Previous research has shown that the human body regulates polyamine levels tightly, which could explain why extra spermidine from supplements doesn’t appear in circulation. The researchers stated:

"It is rather unlikely that spermidine supplements with doses <15 mg/d exert any short-term effects."

Instead of increasing spermidine levels, the study found that blood plasma spermine levels rose significantly. This suggests that the body quickly converts spermidine into spermine before it reaches the bloodstream.

The researchers explained:

"Our data strongly suggest that dietary spermidine is presystemically converted into spermine, which then occurs in the systemic circulation."

This means that spermine, not spermidine, might be responsible for the health benefits linked to spermidine supplementation.

Putrescine, another related polyamine, showed no significant changes in blood or saliva levels. This suggests that putrescine metabolism remains unaffected by spermidine supplementation, at least in the short term.

Some researchers have proposed that spermidine might help prevent infections like COVID-19 by increasing its concentration in saliva, where it could act against viruses. However, this study found no evidence to support that idea.

Even at the highest recorded levels, spermidine in saliva was more than 10 times lower than the concentration needed to show antiviral effects in lab studies.
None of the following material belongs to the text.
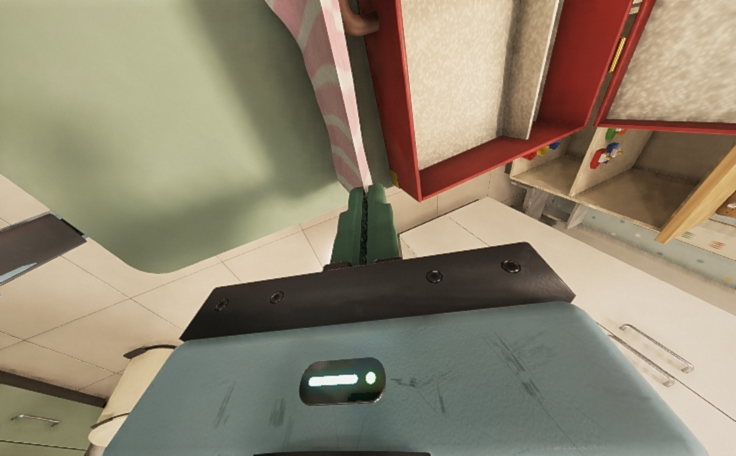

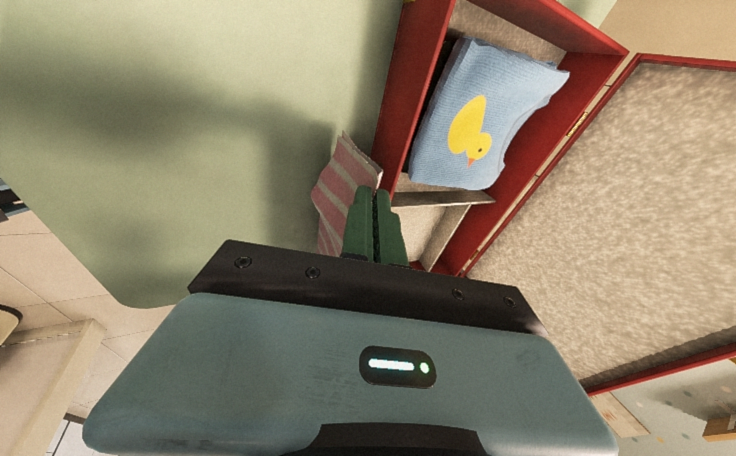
The researchers wrote:

"Even the highest individual salivary spermidine concentration [...] is smaller by more than a factor of 10 than the aforementioned effective in vitro concentration."
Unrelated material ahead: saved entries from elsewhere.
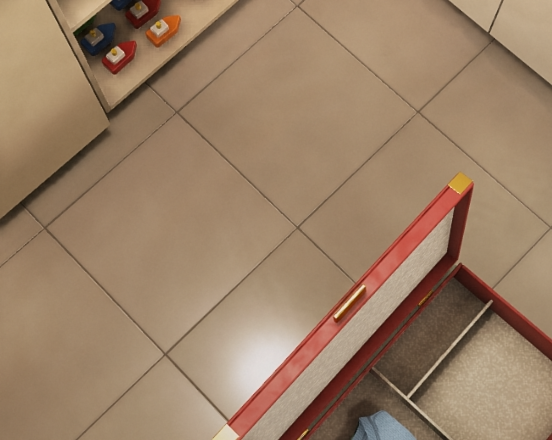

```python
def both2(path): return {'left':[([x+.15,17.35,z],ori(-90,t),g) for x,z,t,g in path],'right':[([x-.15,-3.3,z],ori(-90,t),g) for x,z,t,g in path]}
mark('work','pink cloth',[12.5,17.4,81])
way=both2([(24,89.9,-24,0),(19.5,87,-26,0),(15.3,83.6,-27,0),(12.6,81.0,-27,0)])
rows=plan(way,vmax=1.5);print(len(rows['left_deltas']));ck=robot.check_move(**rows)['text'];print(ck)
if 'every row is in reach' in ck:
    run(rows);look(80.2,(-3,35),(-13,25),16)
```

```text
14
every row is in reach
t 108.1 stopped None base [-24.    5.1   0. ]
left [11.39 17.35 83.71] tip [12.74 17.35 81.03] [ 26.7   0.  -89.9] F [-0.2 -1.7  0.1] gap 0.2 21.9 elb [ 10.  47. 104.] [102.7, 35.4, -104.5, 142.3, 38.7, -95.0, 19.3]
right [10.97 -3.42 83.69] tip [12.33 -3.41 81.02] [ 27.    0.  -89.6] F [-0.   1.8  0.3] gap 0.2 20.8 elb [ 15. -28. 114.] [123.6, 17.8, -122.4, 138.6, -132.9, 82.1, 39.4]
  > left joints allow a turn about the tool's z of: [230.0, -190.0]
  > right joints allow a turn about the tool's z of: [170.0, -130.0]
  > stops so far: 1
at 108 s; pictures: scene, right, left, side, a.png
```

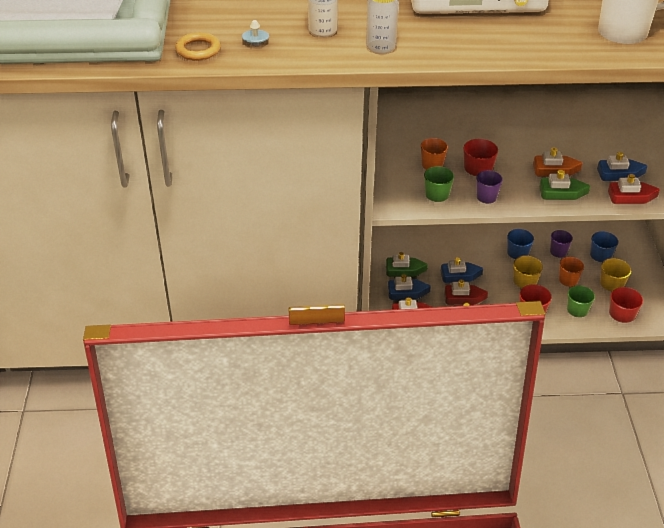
This means that taking spermidine supplements is unlikely to provide direct protection against viruses in the mouth and throat.

Because spermidine has been described as a calorie restriction mimetic (CRM)—a compound that mimics the effects of fasting—the researchers checked whether it altered metabolism.
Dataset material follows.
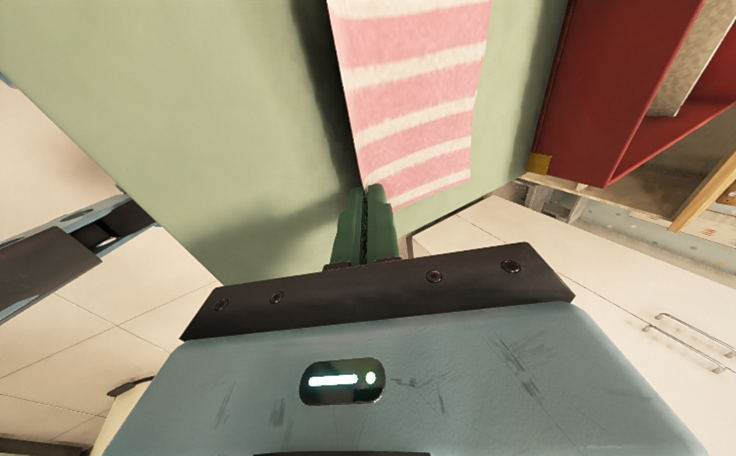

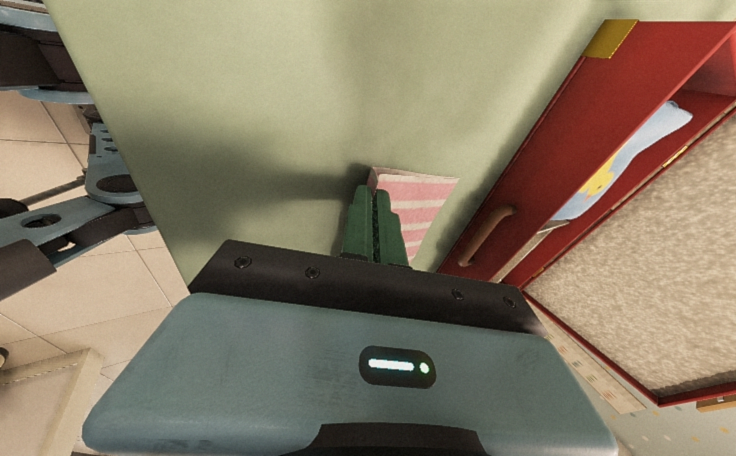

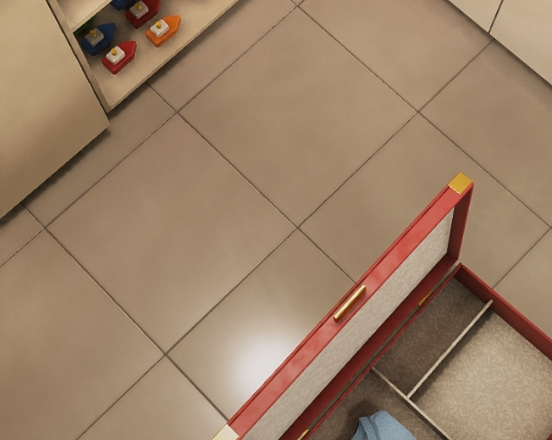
They used NMR metabolomics to measure metabolic markers like glucose and acetone, which usually change when fasting-mimicking substances are consumed. However, no major metabolic shifts were found, suggesting that spermidine does not act as a calorie restriction mimetic in the short term.

This study raises important questions about whether spermidine supplements work the way people think they do.

First, it shows that spermidine supplements may not increase spermidine levels in the blood. Instead, the body seems to turn it into spermine before it enters circulation. This suggests that spermine, not spermidine, might be responsible for the health benefits linked to spermidine.

Second, many commercial spermidine supplements contain doses far lower than 15 mg/day. Since even a high dose of 15 mg/day had only minor effects, lower-dose supplements may not provide noticeable benefits. This could change how people think about spermidine as an anti-aging supplement.

Third, the study found no impact on saliva levels, meaning that spermidine is unlikely to help prevent infections in the mouth and throat, including COVID-19. If future studies want to test spermidine for this purpose, they may need to explore different delivery methods, such as sprays or mouth rinses.

Lastly, the results challenge epidemiological studies that link spermidine-rich diets with health benefits. Many of these studies assume that eating spermidine-rich foods leads to higher spermidine levels in the body, but this study suggests that the body processes spermidine in unexpected ways. Future research may need to focus on spermine instead of spermidine.

This study provides the first controlled data on how spermidine is processed in the body, challenging common beliefs about its supplements. Despite taking high doses, participants did not see an increase in blood or saliva spermidine levels, suggesting the body quickly converts it into spermine.

For those considering spermidine supplements for anti-aging or immune health, this research highlights the need for higher doses, longer studies, and a shift in focus to spermine as the potential key compound.

Low-dose spermidine supplements may not be effective, and taking spermidine won’t increase saliva levels enough to prevent infections. Future research should explore whether direct spermine supplementation offers greater benefits.